Wie heißen die Personen in diesem Beitrag?

Welche Organisationen oder Institutionen werden genannt?

Fuss e.V., Rheinische Post

Wann ist das Ereignis passiert?

Nicht erwähnt

Wo spielt die Handlung des Artikels?

Der Ort des beschriebenen Ereignisses ist Berlin.

Worum geht es in einem Satz?

Der Fußgängerverband "Fuss e.V." fordert höhere Strafen für das Radfahren auf Gehwegen, da zunehmend Radfahrer dort unterwegs sind, und appelliert an mehr Rücksichtnahme sowie verstärkte Kontrollen.

Was war der Auslöser für den Vorfall?

  • Zunahme des Radverkehrs im Frühjahr
  • Radfahrer betätigen sich vermehrt auf Gehwegen
  • Konfrontation von Fußgängern und Radfahrern
  • Wunsch nach sichereren Gehwegen für Fußgänger
  • Verbot des Radfahrens auf Gehwegen
  • Mangelnde Kontrollen und Bußgelder für die Regelverletzung
  • Vergleich mit anderen Ländern (z.B. Frankreich) hinsichtlich der Strafen

Wie hat die Öffentlichkeit oder Politik reagiert?

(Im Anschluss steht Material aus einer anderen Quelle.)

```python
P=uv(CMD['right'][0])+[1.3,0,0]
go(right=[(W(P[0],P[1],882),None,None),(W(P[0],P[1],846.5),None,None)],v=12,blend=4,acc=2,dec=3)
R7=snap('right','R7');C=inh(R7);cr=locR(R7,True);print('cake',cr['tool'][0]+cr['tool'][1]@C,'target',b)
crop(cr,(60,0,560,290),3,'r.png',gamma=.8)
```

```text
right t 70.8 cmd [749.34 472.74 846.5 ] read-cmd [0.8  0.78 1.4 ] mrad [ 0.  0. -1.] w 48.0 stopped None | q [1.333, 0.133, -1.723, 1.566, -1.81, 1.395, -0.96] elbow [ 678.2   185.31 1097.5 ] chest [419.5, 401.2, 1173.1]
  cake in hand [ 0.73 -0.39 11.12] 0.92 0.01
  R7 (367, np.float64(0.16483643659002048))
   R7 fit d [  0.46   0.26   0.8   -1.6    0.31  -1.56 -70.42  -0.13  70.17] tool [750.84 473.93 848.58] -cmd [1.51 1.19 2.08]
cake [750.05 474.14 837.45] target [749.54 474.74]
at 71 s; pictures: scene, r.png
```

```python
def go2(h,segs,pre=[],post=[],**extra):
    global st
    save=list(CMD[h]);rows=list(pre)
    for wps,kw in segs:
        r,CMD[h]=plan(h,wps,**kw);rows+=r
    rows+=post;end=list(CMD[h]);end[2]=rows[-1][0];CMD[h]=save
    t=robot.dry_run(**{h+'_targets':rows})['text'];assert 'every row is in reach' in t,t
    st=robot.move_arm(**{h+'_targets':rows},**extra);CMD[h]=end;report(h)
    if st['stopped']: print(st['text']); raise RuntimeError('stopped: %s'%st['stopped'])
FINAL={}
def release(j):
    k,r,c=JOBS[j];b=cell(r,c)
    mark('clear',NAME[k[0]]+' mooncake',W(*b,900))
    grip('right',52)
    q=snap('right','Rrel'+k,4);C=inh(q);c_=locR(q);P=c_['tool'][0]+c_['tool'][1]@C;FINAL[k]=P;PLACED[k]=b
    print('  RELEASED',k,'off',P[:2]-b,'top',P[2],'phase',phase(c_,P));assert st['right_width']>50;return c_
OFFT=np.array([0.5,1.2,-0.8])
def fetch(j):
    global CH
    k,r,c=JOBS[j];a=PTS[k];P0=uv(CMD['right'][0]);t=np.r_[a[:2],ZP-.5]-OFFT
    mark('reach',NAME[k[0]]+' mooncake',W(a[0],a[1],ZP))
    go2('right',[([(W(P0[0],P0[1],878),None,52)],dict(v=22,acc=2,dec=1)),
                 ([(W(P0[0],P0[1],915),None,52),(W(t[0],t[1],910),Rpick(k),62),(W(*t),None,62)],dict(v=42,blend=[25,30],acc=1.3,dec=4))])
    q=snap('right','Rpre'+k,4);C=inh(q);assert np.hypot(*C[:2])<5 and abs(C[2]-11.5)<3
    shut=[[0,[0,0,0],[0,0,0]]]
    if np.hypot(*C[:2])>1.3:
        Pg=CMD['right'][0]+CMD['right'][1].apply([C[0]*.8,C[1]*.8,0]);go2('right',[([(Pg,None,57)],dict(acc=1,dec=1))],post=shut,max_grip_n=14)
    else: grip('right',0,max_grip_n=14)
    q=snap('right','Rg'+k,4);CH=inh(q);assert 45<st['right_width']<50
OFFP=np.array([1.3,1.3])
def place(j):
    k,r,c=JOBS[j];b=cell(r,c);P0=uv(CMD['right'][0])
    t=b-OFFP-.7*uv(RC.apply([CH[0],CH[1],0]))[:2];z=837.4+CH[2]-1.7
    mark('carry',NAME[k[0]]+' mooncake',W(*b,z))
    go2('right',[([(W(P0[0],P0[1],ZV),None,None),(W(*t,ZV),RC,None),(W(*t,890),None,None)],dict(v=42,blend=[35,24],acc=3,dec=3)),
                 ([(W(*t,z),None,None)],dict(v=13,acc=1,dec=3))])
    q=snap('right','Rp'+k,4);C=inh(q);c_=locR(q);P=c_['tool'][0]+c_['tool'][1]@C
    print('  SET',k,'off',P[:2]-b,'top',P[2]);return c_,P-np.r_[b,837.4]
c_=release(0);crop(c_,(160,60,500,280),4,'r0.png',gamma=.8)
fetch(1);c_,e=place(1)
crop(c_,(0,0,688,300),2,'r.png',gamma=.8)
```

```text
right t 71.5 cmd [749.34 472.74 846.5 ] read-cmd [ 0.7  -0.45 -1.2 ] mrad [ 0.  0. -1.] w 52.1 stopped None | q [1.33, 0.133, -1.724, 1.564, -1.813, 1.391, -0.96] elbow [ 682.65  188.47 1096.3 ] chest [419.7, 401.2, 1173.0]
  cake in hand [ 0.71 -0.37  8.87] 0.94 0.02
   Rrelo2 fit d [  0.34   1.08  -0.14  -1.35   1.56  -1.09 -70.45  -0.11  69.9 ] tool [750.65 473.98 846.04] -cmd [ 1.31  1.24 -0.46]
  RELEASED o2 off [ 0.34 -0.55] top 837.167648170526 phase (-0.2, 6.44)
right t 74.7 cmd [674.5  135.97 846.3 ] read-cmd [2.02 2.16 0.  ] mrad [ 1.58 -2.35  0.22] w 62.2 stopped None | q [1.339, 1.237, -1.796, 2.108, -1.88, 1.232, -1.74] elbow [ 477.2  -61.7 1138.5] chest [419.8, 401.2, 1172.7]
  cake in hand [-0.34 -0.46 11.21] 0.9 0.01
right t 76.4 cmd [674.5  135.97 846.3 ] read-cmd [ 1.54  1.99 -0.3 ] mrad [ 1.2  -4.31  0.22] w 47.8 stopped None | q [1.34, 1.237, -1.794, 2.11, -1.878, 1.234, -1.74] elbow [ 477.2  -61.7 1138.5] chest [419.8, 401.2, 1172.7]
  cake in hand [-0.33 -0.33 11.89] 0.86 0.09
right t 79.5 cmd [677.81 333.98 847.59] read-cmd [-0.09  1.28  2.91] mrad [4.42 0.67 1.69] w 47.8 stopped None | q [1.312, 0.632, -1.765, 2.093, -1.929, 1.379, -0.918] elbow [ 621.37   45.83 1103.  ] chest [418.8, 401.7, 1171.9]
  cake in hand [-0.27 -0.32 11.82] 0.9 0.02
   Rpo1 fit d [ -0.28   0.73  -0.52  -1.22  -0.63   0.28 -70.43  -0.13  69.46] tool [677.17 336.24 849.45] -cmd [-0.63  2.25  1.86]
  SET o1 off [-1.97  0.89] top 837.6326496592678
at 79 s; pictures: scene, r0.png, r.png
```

  • Fußgängerverband "Fuss e.V." fordert höhere Strafen für Radfahren auf Gehwegen
  • Vorstand Roland Stimpel äußert gemischte Gefühle über den Radboom im Frühling
  • Positive Sicht auf Radfahrer auf Fahrbahn oder Radweg
  • Zunahme von Radfahrern auf Gehwegen und Spazierpfaden wird kritisiert
  • Appell an Radfahrer, Gehwege zu meiden
  • Fahren auf Gehwegen meist verboten
  • Stimpel betont, dass Autoverkehr keine Ausrede für Gehwegfahren ist
  • Forderung nach mehr Kontrollen und höheren Bußgeldern für rücksichtsloses Verhalten
  • Vergleich zu Frankreich, wo Gehwegfahren hohe Strafen nach sich zieht

Welche Konsequenzen werden genannt?

  • Forderung nach höheren Strafen für das Radfahren auf Gehwegen
  • Appell an Radfahrer, Gehwege zu meiden
  • Notwendigkeit von mehr Kontrollen für rücksichtslose Radfahrer
  • Vorschlag hoher Bußgelder als Konsequenz
  • Erwähnung von hohen Strafen in Frankreich als Beispiel

Gibt es bereits eine Stellungnahme?

Ja, im Artikel wird eine Stellungnahme des Vorstands Roland Stimpel des Fußgängerverbandes "Fuss e.V." zitiert, der höhere Strafen für das Radfahren auf Gehwegen fordert.